There are also limitations. We determined cancer-specific FGFR aberration frequencies through an analysis that looked at next-generation sequencing from 1 company,[4] which may not be wholly representative of population-level frequencies. We used cancer deaths to estimate cases of metastatic disease in each cancer type, which is an imperfect surrogate. Cancer deaths are not all because of metastatic disease, and as patients with metastatic disease live longer, the incidence of metastatic cancer cases outpaces the incidence of cancer deaths. Unfortunately, to our knowledge, there are currently no data on metastatic disease in the United States, as staging data are only recorded at diagnosis. Nevertheless, we found that cancer death data were the best available option to explore our study objective. A study using the Cancer Registry of Norway[41] found that the majority of cancer deaths were because of metastatic disease, and the recorded numbers are likely underestimated because of underreporting of metachronous metastases. If data on metastatic status are collected in the US population in the future, we encourage researchers exploring this topic to use incidence of metastatic cancer instead.

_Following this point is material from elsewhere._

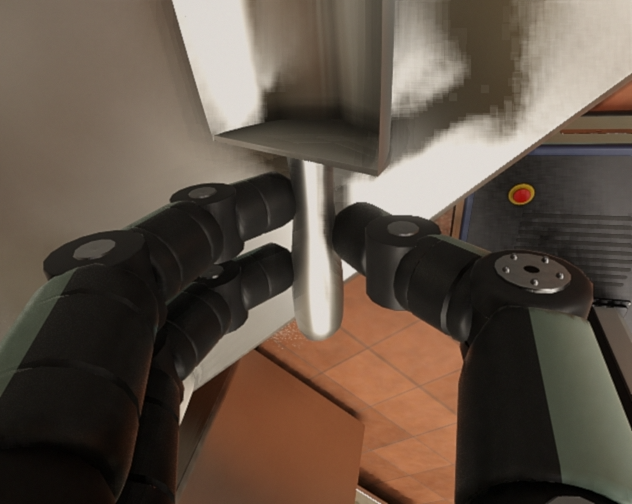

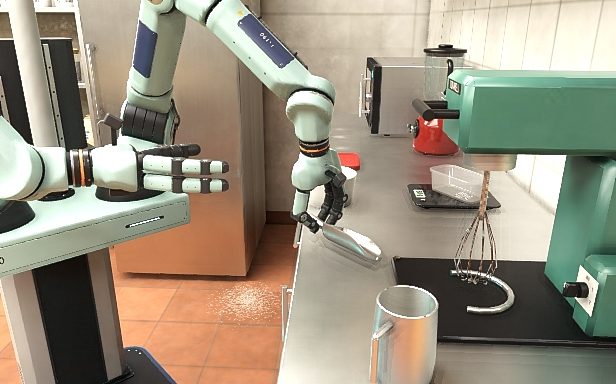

We have almost certainly overestimated the number of cases of metastatic disease and, within that number, the number of patients who would be treated with an off-label drug. This assessment was not conducted to accurately approximate the number of patients who will be treated with erdafitinib but instead to determine the proportion of patients eligible for off-label use and to highlight the fact that the consequences of this accelerated approval reach far beyond the patient population it was intended to treat. Off-label drug use is practiced across almost all cancer types, most likely prescribed to metastatic cancer patients in a later line because of unapproved indication for specific tumors.[42] Completed and ongoing trials on erdafitinib and other FGFR-targeting drugs in various cancers exemplify the interest around this type of targeted therapy, and the fact that erdafitinib is the first FGFR-targeting drug to be approved by the FDA[43] makes it susceptible to off-label use for patients with FGFR alterations. Enthusiasm for precision oncology may fuel this extrapolation.[44,45,46,47]

Conclusions

This study found that the potential for off-label use of FGFR inhibitors such as erdafitinib spans a number of cancer types and a large patient population. Off-label use may be 3-fold higher than on-label use, based on population cancer statistics and the frequency of molecular alterations. Clinicians interested in off-label use may easily find case reports or series that may provide exploratory or circumstantial support for those choices. Because it may be tempting and plausible to use FGFR inhibitors for nonapproved uses, our analysis suggests that the size of this market share may be several times larger than the approved indication. Systematic trials to explore off-label uses may be desirable for drugs that target clear, identifiable molecular alterations because this may be more efficient than off-label use in identifying clinical scenarios where this agent has activity.